The role of small GTPases in bisphenol AF-induced multinucleation in comparison with dibutyl phthalate in the male germ cells.

The goal of this study is to examine bisphenol AF (BPAF)-induced multinucleation (MNC) in comparison with dibutyl phthalate (DBP), known to induce MNC in mouse gonocytes in vivo. We performed image-based single-cell high content analysis (HCA) in the mouse spermatogonia C18-4 cells treated with various concentrations of BPAF and DBP. BPAF as low as 5 µM was cytotoxic and resulted in 40% cell death of the C18-4 cells after 72 h. HCA revealed that 5 µM of BPAF significantly increased the number of MNC by an average of 3.6-fold. DBP did not induce MNC in the doses we tested. Cytokinesis is tightly regulated by various small GTPase-signaling pathways.
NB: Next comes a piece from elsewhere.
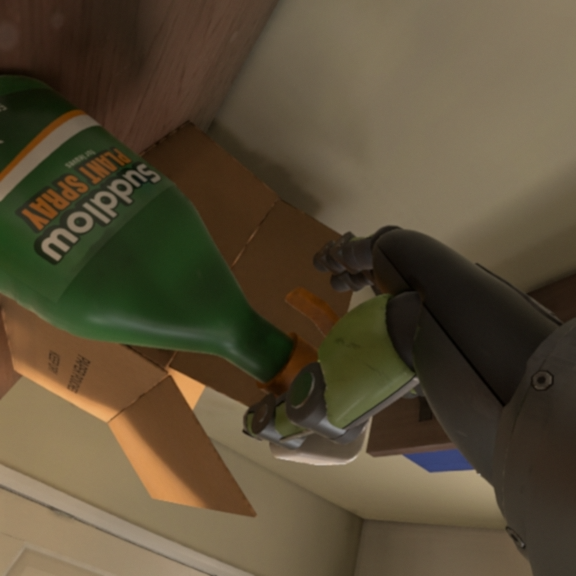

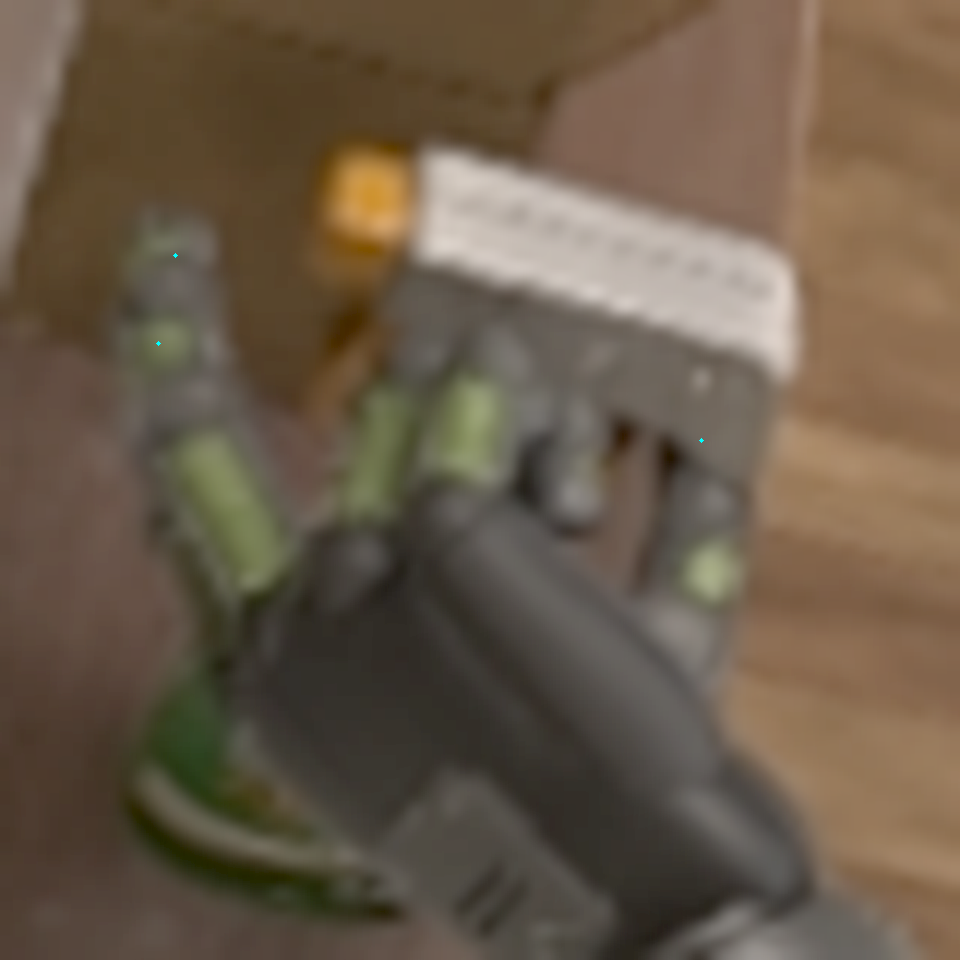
We, therefore, tested 5 selective GTPase inhibitors and found that Y27632, a ROCK inhibitor, reduced the BPAF-induced MNC by nearly 30%. Inhibition of Cdc42 by ML141 conversely increased the number of BPAF-induced MNC. We performed a hierarchical cluster analysis of the HCA data and demonstrated that the cytoskeletal disruption by BPAF was reversely modified by Y27632. We found that mRNA expression of genes regulating Rho and Rac GTPase activities, p190RhoGap and MgcRacGap, was altered in BPAF-treated C18-4 cells in a time-dependent manner. Multinucleated gonocytes are often indicators of disease pathologies. Our results provided the first evidence of mechanisms of the dual toxicity by BPAF to male germ cells, which induces chromosome endoreplication without the coordinated cytokinetic cellular components. The unique genotoxic mechanism of forming multinucleated germ cells suggests a novel mode of action in the male repro-toxicity concern over the increasingly ubiquitous presence of BPA analogs.